We used the Statistics Canada’s Postal Code Conversion File 13 and Canada Census data to link physician postal code of practice to the respective census division. To characterize physician census division of practice, we obtained information on population density (number of people per square kilometers), percentage of population with a high school diploma or less, percentage of population unemployed, percentage of individuals in the lowest neighbourhood income quintile, percentage of individuals living in a rural setting, and percentage of individuals living in Northern Ontario (i.e., North East and North West Local Health Integration Networks).
Medical School Rankings
Based on Maclean’s ranking data, and in line with previous research, 2 we created a composite medical school rank variable based on the average of the medical school’s rankings across all years of available data to deal with changes in rankings over time (see Table A1 in the Online Appendix). These data include rankings for 15 of the 17 medical schools in Canada (from highest to lowest ranked, where the highest was assigned 1 and the lowest 15): McGill University, University of Toronto, University of British Columbia, Queen’s University, University of Alberta, McMaster University, Dalhousie University, University of Ottawa, University of Western Ontario, University of Calgary, Université de Montréal, Université Laval, University of Saskatchewan, University of Manitoba, and Université de Sherbrooke (Figure A1 in the Online Appendix depicts medical school rankings; rankings among top schools have been quite consistent over time). There was no ranking for Memorial University of Newfoundland or the Northern Ontario School of Medicine; therefore, these schools were considered separately. We grouped foreign medical schools into three categories: United States; United Kingdom, Ireland, Australia, and New Zealand (UKIANZ, i.e., other English-speaking countries); and Other. (Figure A2 in the Online Appendix provides number of physicians by medical school of training.)
Analysis
Descriptive analysis
We produced summary statistics of annual prescription–related outcomes such as total number of opioid prescriptions written in Ontario, average number of opioid prescriptions written per physician (with and without physician-years with no opioid prescriptions, i.e., zeroes), and the percentage of physician-years with zero prescriptions. We examined the relationship between number of opioid prescriptions and medical school ranking. Primary care physicians (PCPs) accounted for most opioid prescriptions (80%); thus, we examined all physicians and PCPs separately (where PCPs included three subspecialty categories—general practice, family practice, and internal medicine; Currie and Schnell use the term GP instead of PCP; however, the definition is the same).
In line with previous work, we tried to understand whether patient sorting across physicians (i.e., whether patients were more likely to choose physicians based on their prescribing patterns) or physician sorting across medical schools (i.e., whether physicians chose medical schools whose training, e.g., aligned with their approach toward opioids) played a role in our findings. 2 Given our data, we could not ascertain whether physicians self-selected into certain medical schools.
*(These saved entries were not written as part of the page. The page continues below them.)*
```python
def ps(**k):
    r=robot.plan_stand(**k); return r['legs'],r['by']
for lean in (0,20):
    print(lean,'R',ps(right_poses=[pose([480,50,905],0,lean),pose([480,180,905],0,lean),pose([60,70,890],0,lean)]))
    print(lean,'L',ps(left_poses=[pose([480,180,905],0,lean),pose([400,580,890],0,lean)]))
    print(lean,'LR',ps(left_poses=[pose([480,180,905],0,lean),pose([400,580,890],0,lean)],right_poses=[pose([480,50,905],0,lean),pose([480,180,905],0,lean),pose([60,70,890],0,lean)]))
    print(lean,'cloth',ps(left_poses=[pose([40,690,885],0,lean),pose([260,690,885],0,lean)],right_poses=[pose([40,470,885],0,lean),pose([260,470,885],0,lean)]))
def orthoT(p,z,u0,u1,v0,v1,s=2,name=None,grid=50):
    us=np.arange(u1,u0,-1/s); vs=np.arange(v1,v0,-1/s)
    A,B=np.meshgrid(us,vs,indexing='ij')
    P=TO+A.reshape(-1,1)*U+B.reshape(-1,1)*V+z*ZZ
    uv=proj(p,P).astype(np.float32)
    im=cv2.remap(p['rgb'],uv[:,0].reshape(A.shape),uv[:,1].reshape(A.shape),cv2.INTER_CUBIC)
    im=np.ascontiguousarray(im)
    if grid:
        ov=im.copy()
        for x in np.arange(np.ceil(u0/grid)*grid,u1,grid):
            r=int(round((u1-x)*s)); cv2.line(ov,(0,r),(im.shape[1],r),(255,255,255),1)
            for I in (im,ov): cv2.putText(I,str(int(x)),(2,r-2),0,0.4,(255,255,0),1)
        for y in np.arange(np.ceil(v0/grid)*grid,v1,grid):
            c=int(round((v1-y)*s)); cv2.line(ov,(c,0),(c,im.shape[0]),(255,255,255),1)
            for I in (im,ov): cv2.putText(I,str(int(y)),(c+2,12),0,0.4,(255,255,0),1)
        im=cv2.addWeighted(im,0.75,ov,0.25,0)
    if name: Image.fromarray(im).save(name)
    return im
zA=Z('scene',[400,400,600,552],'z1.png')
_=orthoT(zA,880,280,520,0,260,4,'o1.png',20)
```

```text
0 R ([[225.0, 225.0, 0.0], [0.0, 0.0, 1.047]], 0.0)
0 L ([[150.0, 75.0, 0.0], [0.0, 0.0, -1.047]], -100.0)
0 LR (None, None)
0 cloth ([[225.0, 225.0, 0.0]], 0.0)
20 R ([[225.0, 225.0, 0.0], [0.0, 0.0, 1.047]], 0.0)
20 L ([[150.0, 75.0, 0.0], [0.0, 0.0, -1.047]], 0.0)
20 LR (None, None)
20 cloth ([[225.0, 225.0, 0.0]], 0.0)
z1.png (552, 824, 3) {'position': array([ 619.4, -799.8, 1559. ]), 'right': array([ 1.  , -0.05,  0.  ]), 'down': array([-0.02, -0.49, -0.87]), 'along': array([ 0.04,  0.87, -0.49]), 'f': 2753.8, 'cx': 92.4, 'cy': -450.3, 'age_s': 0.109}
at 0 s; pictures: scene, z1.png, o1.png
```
Nonetheless, we could investigate whether physicians who trained at lower ranked medical schools were more likely to practice in specialties and/or locations where patient use of opioids might be greater. Therefore, we examined the average number of opioid prescriptions by medical school ranking for the top 8 opioid prescribing medical specialties (general practice, orthopedic surgery, general surgery, obstetrics and gynecology, plastic surgery, emergency medicine, urology, and otolaryngology) and hematology/oncology (a composite medical specialty that included hematology, medical oncology, and radiation oncology). We also produced these numbers by characteristics of census division of practice.
Regression analysis
Next, we undertook regression analyses to assess the validity of our descriptive findings, while accounting for relevant variables, such as physician specialty and census division of practice, in line with Schnell and Currie (2017). Pooling data from all years, we estimated a linear regression model through ordinary least squares, where the dependent variable was the number of opioid prescriptions written by each physician by year and census division and the independent variables included indicator variables for each ranked school, where McGill was the reference case; indicator variables for each unranked school (the Northern Ontario School of Medicine and Memorial University); indicator variables for U.S. schools, United Kingdom, Ireland, Australia, and New Zealand schools, and other foreign schools, respectively; and indicator variables for physician specialty, census division, and year. We estimated this equation including physician-years with and without zero opioid prescriptions for all physicians and PCPs separately. Robust standard errors were estimated and clustered by physician.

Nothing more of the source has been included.